On Fri, Aug 24, 2018 at 12:06:22PM -0400, Clem Cole wrote:
IIRC, it was a server
and pretty inflexible in the I/O subsystem for that use.
Sun would quickly produce the first Sparcs, which as Larry has pointed out,
kicked butt and were cheaper
I dunno that they kicked butt, my memory is we were all playing leapfrog.
People remember the alpha with a lot of revisionist history, talking
about fast it was. I was actually measuring performance of all the
CPUs at that time and the Alpha I had wasn't anything to write home
about. SPARC was sort of like that too, it was better but it was
really really rare to have a chip that was 2x faster than its peers,
if that happened it was usually the introduction of one CPU generation
compared to the tail of another CPUs generation.
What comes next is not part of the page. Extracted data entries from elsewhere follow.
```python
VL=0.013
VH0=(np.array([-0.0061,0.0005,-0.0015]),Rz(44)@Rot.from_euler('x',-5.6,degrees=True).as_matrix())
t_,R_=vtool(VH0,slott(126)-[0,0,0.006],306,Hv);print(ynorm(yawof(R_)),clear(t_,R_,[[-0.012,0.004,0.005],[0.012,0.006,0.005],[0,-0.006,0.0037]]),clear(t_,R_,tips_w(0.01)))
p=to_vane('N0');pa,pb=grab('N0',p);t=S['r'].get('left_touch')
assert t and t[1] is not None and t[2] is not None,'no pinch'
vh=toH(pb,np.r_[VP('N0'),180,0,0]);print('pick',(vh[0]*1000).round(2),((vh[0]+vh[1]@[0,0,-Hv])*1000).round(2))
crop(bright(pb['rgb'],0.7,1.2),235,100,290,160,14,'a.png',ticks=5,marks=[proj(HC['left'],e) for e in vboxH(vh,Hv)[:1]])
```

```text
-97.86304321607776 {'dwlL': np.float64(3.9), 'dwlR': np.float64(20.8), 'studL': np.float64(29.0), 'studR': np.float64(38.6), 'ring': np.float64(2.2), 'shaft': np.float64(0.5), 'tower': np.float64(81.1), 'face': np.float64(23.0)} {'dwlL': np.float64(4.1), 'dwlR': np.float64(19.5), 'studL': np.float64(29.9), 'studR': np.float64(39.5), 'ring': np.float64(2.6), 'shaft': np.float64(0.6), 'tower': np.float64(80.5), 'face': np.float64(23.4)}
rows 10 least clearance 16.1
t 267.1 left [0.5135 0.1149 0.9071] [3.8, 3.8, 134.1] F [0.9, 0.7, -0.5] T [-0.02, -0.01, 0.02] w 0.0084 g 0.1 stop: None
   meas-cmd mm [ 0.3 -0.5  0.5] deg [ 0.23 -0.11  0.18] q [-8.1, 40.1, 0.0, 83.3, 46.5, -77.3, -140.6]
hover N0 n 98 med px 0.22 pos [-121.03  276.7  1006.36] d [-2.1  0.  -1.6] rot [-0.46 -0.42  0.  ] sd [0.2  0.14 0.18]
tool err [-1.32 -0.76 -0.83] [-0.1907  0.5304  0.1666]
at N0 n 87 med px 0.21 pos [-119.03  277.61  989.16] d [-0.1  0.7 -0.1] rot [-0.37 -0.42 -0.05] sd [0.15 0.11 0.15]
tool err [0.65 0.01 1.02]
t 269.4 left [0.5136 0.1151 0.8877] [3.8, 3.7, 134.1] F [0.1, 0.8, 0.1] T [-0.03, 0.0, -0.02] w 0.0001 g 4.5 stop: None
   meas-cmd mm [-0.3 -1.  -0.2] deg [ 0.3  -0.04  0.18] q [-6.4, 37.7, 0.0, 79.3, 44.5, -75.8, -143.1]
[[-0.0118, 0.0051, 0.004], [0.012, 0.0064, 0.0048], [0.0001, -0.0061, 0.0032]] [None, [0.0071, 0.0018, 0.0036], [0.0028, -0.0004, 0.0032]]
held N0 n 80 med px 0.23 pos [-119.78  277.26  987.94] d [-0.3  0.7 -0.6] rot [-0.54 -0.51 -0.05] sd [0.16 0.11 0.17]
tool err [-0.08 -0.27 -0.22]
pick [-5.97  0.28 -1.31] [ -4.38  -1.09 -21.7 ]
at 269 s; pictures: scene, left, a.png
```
The only 'successful' product that I can
remember that used the WE32100
was the second version (*a.k.a.* product version) of the Blit (Bart's first version
was 68000 IIRC).
Ah, the BLIT. Pretty sure Wisconsin's CS department had the first generation
(aren't those the ones that caught on fire?). I *loved* those terminals,
so much nicer than a single screen.
BTW, I had Greg Chesson here for a pig roast once, and he brought Bart.
I've got pics somewhere if anyone cares.